3.81. These designs require statistical expertise. In countries whose NTA lacks that expertise, it is necessary to secure the active involvement of the NSO in survey design and the establishment of minimum size and selection of the sample – including its distribution by type of port of entry, by type and characteristics of modes of transport used, by flight (charter/scheduled; low‑cost/conventional), time (day or night), day of the week (working day, holiday, weekend day), and period of the year, as well as other characteristics of the tourism trip or of the visitor considered relevant.
3.82. In determining sample size, consideration should be given to the minimum number of interviews required to ensure that the entire population of travellers arriving at each port of entry is represented, as well as to the distribution of travellers over time. Also, consideration should be given to the need for a sample size sufficient to allow for the production of cross‑tabulations between crucial variables (e.g., country of residence by purpose of visit) with a degree of statistical reliability.
3.83. The cooperation of the NSO should also extend, where possible, to subsequent processing of the data collected, namely, their entry, filtering, validation and tabulation, all processes commonly carried out during the undertaking of surveys and often requiring the expertise mainly or exclusively possessed by an NSO.
3.84. Unlike other statistically observed phenomena, where a given stratification and sampling characteristics might remain virtually stable over the years, travel flows can be volatile, in response to a variety of factors; hence, the initial sample design should be updated regularly.
3.85. UNWTO has developed a set of questions (see Annex I) that could serve as a starting point for the design of a questionnaire and should be adapted by each country’s own particular tourism reality and resource availability. Here are some examples of particularities that should be considered:
- In many countries, the number of inbound same‑day visitors or excursionists is not significant or, if it is, the cost of surveying such visitors would be disproportionate to the benefit of including them (in terms of their total expenditure)
- It might be reasonable to use a simplified version of the questionnaire at border crossings, where there is little time for interviews.
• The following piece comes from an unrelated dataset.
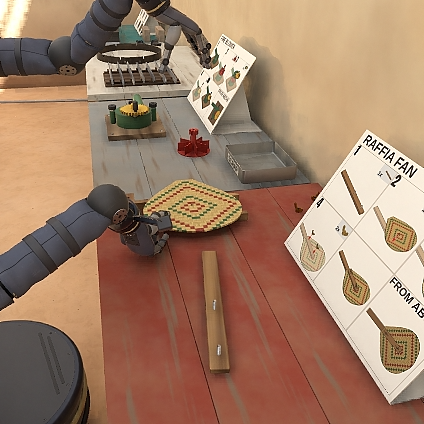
More time is available at airports than at road crossings
- Questions related to the breakdown of transport could be broken down into further levels of detail, as indicated in IRTS 2008 (figure. 3.2)
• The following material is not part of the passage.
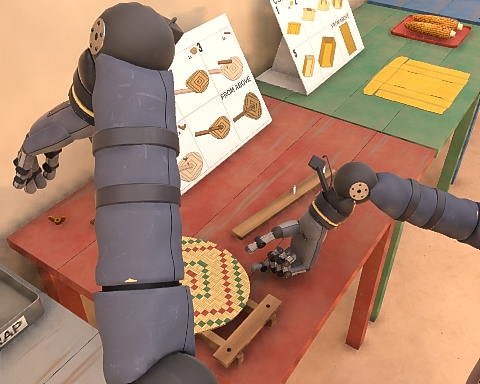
- For questions on “Types of accommodation”, it is recommended that each country separate paid and market accommodation from non‑paid and non‑market accommodation and, on this basis, use the nationally established classification, that is, the relevant classification for analysing supply and expenditure
3.86. While the proposed set of questions focuses on information requested during a border survey, it could be also used as a reference for other types of surveys. It is divided into five blocks:Core module
- Module 1: Mode of transport
- Module 2: Accommodation
- Module 3: Activities while in the country
- Module 4: Expenditure
3.87. A few words of caution regarding the use of these questions:
- The set of question should be adapted to the particularities of tourism in each country and discussed with key stakeholders in the tourism sector as well as officials involved with the Balance‑of‑Payments and the National Accounts.
- Since border surveys are expensive, the entire process should be tested (including the tabulation of results) by means of a pilot exercise so as to ensure that the final version is as efficient as initially envisaged.
- The tables of expected results to be produced alongside the questionnaire should be designed and their content tested using the data collected through the pilot exercise, since the final objective of a questionnaire is to produce data that cross‑classify the main variables observed; the usefulness of the tables for tourism analysis should also be reviewed.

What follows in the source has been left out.